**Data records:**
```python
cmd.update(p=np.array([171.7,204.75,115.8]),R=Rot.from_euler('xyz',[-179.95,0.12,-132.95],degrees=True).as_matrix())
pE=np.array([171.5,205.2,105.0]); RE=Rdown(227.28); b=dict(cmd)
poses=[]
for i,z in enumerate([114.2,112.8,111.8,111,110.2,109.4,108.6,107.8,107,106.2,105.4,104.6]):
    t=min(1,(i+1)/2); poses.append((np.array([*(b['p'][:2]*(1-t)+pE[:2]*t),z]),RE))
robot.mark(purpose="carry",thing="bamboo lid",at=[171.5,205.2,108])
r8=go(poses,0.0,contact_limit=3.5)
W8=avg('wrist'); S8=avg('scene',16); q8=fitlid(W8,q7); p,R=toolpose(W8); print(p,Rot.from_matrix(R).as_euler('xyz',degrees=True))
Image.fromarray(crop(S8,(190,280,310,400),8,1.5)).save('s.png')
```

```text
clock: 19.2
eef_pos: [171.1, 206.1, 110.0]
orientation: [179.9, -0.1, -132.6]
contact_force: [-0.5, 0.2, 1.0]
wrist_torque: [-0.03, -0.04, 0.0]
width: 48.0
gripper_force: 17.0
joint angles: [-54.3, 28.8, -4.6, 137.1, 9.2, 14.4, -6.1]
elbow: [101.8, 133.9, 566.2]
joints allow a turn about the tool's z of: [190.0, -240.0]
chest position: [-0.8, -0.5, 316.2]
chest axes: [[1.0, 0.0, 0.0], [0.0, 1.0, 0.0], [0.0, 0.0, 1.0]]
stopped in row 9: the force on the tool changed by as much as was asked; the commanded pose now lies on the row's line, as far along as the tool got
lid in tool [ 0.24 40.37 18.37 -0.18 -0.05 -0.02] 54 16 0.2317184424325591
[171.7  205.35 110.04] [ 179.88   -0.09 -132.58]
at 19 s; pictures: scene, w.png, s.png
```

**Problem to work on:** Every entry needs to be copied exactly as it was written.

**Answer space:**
```python
cmd.update(p=np.array([171.7,204.75,115.8]),R=Rot.from_euler('xyz',[-179.95,0.12,-132.95],degrees=True).as_matrix())
pE=np.array([171.5,205.2,105.0]); RE=Rdown(227.28); b=dict(cmd)
poses=[]
for i,z in enumerate([114.2,112.8,111.8,111,110.2,109.4,108.6,107.8,107,106.2,105.4,104.6]):
    t=min(1,(i+1)/2); poses.append((np.array([*(b['p'][:2]*(1-t)+pE[:2]*t),z]),RE))
robot.mark(purpose="carry",thing="bamboo lid",at=[171.5,205.2,108])
r8=go(poses,0.0,contact_limit=3.5)
W8=avg('wrist'); S8=avg('scene',16); q8=fitlid(W8,q7); p,R=toolpose(W8); print(p,Rot.from_matrix(R).as_euler('xyz',degrees=True))
Image.fromarray(crop(S8,(190,280,310,400),8,1.5)).save('s.png')
```

```text
clock: 19.2
eef_pos: [171.1, 206.1, 110.0]
orientation: [179.9, -0.1, -132.6]
contact_force: [-0.5, 0.2, 1.0]
wrist_torque: [-0.03, -0.04, 0.0]
width: 48.0
gripper_force: 17.0
joint angles: [-54.3, 28.8, -4.6, 137.1, 9.2, 14.4, -6.1]
elbow: [101.8, 133.9, 566.2]
joints allow a turn about the tool's z of: [190.0, -240.0]
chest position: [-0.8, -0.5, 316.2]
chest axes: [[1.0, 0.0, 0.0], [0.0, 1.0, 0.0], [0.0, 0.0, 1.0]]
stopped in row 9: the force on the tool changed by as much as was asked; the commanded pose now lies on the row's line, as far along as the tool got
lid in tool [ 0.24 40.37 18.37 -0.18 -0.05 -0.02] 54 16 0.2317184424325591
[171.7  205.35 110.04] [ 179.88   -0.09 -132.58]
at 19 s; pictures: scene, w.png, s.png
```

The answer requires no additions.